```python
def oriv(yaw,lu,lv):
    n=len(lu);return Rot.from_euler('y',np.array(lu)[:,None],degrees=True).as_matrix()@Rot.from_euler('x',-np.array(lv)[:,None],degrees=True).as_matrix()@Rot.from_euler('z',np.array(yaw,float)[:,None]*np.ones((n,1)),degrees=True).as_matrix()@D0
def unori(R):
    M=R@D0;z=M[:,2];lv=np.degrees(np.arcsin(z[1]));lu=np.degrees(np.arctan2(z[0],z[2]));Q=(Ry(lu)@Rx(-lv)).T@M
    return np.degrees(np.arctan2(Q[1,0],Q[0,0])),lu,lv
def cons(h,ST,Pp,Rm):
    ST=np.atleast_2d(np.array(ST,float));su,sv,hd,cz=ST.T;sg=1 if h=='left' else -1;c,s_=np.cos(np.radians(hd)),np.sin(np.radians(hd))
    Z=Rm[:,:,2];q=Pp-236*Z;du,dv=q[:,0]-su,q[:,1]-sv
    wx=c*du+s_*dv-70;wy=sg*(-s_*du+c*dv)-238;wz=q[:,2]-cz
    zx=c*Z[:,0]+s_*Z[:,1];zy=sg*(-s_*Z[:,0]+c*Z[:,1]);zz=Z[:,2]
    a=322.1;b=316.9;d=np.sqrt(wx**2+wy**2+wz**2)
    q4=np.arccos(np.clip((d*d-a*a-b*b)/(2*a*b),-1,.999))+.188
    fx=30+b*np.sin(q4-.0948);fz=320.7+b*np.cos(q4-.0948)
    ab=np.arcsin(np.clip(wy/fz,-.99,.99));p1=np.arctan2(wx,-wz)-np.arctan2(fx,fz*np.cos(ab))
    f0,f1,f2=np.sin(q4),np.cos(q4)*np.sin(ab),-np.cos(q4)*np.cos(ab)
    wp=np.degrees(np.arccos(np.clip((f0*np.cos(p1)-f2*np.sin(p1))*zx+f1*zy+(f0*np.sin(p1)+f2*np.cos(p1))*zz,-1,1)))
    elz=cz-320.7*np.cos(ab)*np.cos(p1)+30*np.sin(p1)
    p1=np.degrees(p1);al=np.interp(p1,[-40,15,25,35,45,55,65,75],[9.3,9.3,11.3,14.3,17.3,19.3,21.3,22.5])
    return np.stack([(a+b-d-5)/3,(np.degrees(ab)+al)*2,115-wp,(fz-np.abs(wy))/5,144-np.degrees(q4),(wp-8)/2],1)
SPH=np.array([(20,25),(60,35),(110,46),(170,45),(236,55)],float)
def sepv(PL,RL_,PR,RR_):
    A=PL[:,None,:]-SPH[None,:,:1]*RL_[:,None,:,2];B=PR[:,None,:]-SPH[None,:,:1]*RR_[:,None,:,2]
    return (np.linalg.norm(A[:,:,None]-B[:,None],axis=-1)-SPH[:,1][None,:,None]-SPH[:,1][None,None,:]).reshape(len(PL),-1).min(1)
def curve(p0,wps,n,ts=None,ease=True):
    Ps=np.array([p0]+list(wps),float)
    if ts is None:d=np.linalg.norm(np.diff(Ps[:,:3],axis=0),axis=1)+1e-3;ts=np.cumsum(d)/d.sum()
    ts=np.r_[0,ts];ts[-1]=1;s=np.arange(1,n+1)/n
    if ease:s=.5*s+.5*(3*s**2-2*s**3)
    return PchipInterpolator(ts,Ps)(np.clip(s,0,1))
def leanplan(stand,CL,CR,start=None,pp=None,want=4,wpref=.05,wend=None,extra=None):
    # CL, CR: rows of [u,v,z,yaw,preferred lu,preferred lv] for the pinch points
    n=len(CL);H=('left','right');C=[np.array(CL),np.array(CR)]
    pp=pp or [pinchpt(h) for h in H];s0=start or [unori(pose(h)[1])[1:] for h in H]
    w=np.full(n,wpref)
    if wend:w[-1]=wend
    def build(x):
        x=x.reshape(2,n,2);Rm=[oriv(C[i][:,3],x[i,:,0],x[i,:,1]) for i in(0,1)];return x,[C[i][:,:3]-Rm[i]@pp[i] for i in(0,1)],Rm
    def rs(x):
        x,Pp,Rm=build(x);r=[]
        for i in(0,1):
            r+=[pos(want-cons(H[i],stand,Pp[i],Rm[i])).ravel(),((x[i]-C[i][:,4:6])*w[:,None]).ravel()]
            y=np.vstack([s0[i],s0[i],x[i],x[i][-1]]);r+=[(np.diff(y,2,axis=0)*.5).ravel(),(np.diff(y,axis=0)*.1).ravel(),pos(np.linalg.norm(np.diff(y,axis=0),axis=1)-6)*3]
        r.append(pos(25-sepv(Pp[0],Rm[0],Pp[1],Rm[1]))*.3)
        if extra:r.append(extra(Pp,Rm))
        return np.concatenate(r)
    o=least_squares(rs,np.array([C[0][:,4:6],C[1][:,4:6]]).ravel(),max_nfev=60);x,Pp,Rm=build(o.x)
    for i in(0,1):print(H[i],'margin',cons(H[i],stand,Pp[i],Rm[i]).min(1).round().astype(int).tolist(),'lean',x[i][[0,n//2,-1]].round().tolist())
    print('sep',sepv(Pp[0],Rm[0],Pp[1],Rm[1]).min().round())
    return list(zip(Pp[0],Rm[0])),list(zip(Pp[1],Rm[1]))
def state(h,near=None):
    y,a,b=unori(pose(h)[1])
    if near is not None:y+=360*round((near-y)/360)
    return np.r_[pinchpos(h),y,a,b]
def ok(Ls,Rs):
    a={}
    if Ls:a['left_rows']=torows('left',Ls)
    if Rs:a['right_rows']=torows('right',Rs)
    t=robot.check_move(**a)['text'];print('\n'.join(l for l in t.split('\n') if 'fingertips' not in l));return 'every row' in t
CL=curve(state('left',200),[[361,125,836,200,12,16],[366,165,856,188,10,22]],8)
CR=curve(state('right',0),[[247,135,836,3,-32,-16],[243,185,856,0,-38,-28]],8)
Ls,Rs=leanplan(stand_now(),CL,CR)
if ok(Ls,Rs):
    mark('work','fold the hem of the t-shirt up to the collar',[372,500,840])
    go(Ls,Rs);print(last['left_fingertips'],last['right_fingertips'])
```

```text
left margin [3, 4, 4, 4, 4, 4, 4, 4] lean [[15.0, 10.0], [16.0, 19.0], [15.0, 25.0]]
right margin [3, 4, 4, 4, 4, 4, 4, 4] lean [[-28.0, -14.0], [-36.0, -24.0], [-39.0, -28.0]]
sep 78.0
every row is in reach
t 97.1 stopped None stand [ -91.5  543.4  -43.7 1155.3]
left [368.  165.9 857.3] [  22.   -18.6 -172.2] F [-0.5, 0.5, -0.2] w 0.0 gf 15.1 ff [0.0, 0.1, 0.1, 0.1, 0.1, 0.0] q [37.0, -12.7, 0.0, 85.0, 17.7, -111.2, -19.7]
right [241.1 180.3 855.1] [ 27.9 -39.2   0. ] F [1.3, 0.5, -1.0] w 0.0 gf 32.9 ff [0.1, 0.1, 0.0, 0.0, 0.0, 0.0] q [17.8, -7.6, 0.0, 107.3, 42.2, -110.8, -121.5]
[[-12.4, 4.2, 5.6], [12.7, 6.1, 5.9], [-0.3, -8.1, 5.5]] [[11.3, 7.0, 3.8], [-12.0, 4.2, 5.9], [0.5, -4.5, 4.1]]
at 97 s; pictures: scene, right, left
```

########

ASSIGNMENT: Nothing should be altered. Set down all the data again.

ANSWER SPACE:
```python
def oriv(yaw,lu,lv):
    n=len(lu);return Rot.from_euler('y',np.array(lu)[:,None],degrees=True).as_matrix()@Rot.from_euler('x',-np.array(lv)[:,None],degrees=True).as_matrix()@Rot.from_euler('z',np.array(yaw,float)[:,None]*np.ones((n,1)),degrees=True).as_matrix()@D0
def unori(R):
    M=R@D0;z=M[:,2];lv=np.degrees(np.arcsin(z[1]));lu=np.degrees(np.arctan2(z[0],z[2]));Q=(Ry(lu)@Rx(-lv)).T@M
    return np.degrees(np.arctan2(Q[1,0],Q[0,0])),lu,lv
def cons(h,ST,Pp,Rm):
    ST=np.atleast_2d(np.array(ST,float));su,sv,hd,cz=ST.T;sg=1 if h=='left' else -1;c,s_=np.cos(np.radians(hd)),np.sin(np.radians(hd))
    Z=Rm[:,:,2];q=Pp-236*Z;du,dv=q[:,0]-su,q[:,1]-sv
    wx=c*du+s_*dv-70;wy=sg*(-s_*du+c*dv)-238;wz=q[:,2]-cz
    zx=c*Z[:,0]+s_*Z[:,1];zy=sg*(-s_*Z[:,0]+c*Z[:,1]);zz=Z[:,2]
    a=322.1;b=316.9;d=np.sqrt(wx**2+wy**2+wz**2)
    q4=np.arccos(np.clip((d*d-a*a-b*b)/(2*a*b),-1,.999))+.188
    fx=30+b*np.sin(q4-.0948);fz=320.7+b*np.cos(q4-.0948)
    ab=np.arcsin(np.clip(wy/fz,-.99,.99));p1=np.arctan2(wx,-wz)-np.arctan2(fx,fz*np.cos(ab))
    f0,f1,f2=np.sin(q4),np.cos(q4)*np.sin(ab),-np.cos(q4)*np.cos(ab)
    wp=np.degrees(np.arccos(np.clip((f0*np.cos(p1)-f2*np.sin(p1))*zx+f1*zy+(f0*np.sin(p1)+f2*np.cos(p1))*zz,-1,1)))
    elz=cz-320.7*np.cos(ab)*np.cos(p1)+30*np.sin(p1)
    p1=np.degrees(p1);al=np.interp(p1,[-40,15,25,35,45,55,65,75],[9.3,9.3,11.3,14.3,17.3,19.3,21.3,22.5])
    return np.stack([(a+b-d-5)/3,(np.degrees(ab)+al)*2,115-wp,(fz-np.abs(wy))/5,144-np.degrees(q4),(wp-8)/2],1)
SPH=np.array([(20,25),(60,35),(110,46),(170,45),(236,55)],float)
def sepv(PL,RL_,PR,RR_):
    A=PL[:,None,:]-SPH[None,:,:1]*RL_[:,None,:,2];B=PR[:,None,:]-SPH[None,:,:1]*RR_[:,None,:,2]
    return (np.linalg.norm(A[:,:,None]-B[:,None],axis=-1)-SPH[:,1][None,:,None]-SPH[:,1][None,None,:]).reshape(len(PL),-1).min(1)
def curve(p0,wps,n,ts=None,ease=True):
    Ps=np.array([p0]+list(wps),float)
    if ts is None:d=np.linalg.norm(np.diff(Ps[:,:3],axis=0),axis=1)+1e-3;ts=np.cumsum(d)/d.sum()
    ts=np.r_[0,ts];ts[-1]=1;s=np.arange(1,n+1)/n
    if ease:s=.5*s+.5*(3*s**2-2*s**3)
    return PchipInterpolator(ts,Ps)(np.clip(s,0,1))
def leanplan(stand,CL,CR,start=None,pp=None,want=4,wpref=.05,wend=None,extra=None):
    # CL, CR: rows of [u,v,z,yaw,preferred lu,preferred lv] for the pinch points
    n=len(CL);H=('left','right');C=[np.array(CL),np.array(CR)]
    pp=pp or [pinchpt(h) for h in H];s0=start or [unori(pose(h)[1])[1:] for h in H]
    w=np.full(n,wpref)
    if wend:w[-1]=wend
    def build(x):
        x=x.reshape(2,n,2);Rm=[oriv(C[i][:,3],x[i,:,0],x[i,:,1]) for i in(0,1)];return x,[C[i][:,:3]-Rm[i]@pp[i] for i in(0,1)],Rm
    def rs(x):
        x,Pp,Rm=build(x);r=[]
        for i in(0,1):
            r+=[pos(want-cons(H[i],stand,Pp[i],Rm[i])).ravel(),((x[i]-C[i][:,4:6])*w[:,None]).ravel()]
            y=np.vstack([s0[i],s0[i],x[i],x[i][-1]]);r+=[(np.diff(y,2,axis=0)*.5).ravel(),(np.diff(y,axis=0)*.1).ravel(),pos(np.linalg.norm(np.diff(y,axis=0),axis=1)-6)*3]
        r.append(pos(25-sepv(Pp[0],Rm[0],Pp[1],Rm[1]))*.3)
        if extra:r.append(extra(Pp,Rm))
        return np.concatenate(r)
    o=least_squares(rs,np.array([C[0][:,4:6],C[1][:,4:6]]).ravel(),max_nfev=60);x,Pp,Rm=build(o.x)
    for i in(0,1):print(H[i],'margin',cons(H[i],stand,Pp[i],Rm[i]).min(1).round().astype(int).tolist(),'lean',x[i][[0,n//2,-1]].round().tolist())
    print('sep',sepv(Pp[0],Rm[0],Pp[1],Rm[1]).min().round())
    return list(zip(Pp[0],Rm[0])),list(zip(Pp[1],Rm[1]))
def state(h,near=None):
    y,a,b=unori(pose(h)[1])
    if near is not None:y+=360*round((near-y)/360)
    return np.r_[pinchpos(h),y,a,b]
def ok(Ls,Rs):
    a={}
    if Ls:a['left_rows']=torows('left',Ls)
    if Rs:a['right_rows']=torows('right',Rs)
    t=robot.check_move(**a)['text'];print('\n'.join(l for l in t.split('\n') if 'fingertips' not in l));return 'every row' in t
CL=curve(state('left',200),[[361,125,836,200,12,16],[366,165,856,188,10,22]],8)
CR=curve(state('right',0),[[247,135,836,3,-32,-16],[243,185,856,0,-38,-28]],8)
Ls,Rs=leanplan(stand_now(),CL,CR)
if ok(Ls,Rs):
    mark('work','fold the hem of the t-shirt up to the collar',[372,500,840])
    go(Ls,Rs);print(last['left_fingertips'],last['right_fingertips'])
```

```text
left margin [3, 4, 4, 4, 4, 4, 4, 4] lean [[15.0, 10.0], [16.0, 19.0], [15.0, 25.0]]
right margin [3, 4, 4, 4, 4, 4, 4, 4] lean [[-28.0, -14.0], [-36.0, -24.0], [-39.0, -28.0]]
sep 78.0
every row is in reach
t 97.1 stopped None stand [ -91.5  543.4  -43.7 1155.3]
left [368.  165.9 857.3] [  22.   -18.6 -172.2] F [-0.5, 0.5, -0.2] w 0.0 gf 15.1 ff [0.0, 0.1, 0.1, 0.1, 0.1, 0.0] q [37.0, -12.7, 0.0, 85.0, 17.7, -111.2, -19.7]
right [241.1 180.3 855.1] [ 27.9 -39.2   0. ] F [1.3, 0.5, -1.0] w 0.0 gf 32.9 ff [0.1, 0.1, 0.0, 0.0, 0.0, 0.0] q [17.8, -7.6, 0.0, 107.3, 42.2, -110.8, -121.5]
[[-12.4, 4.2, 5.6], [12.7, 6.1, 5.9], [-0.3, -8.1, 5.5]] [[11.3, 7.0, 3.8], [-12.0, 4.2, 5.9], [0.5, -4.5, 4.1]]
at 97 s; pictures: scene, right, left
```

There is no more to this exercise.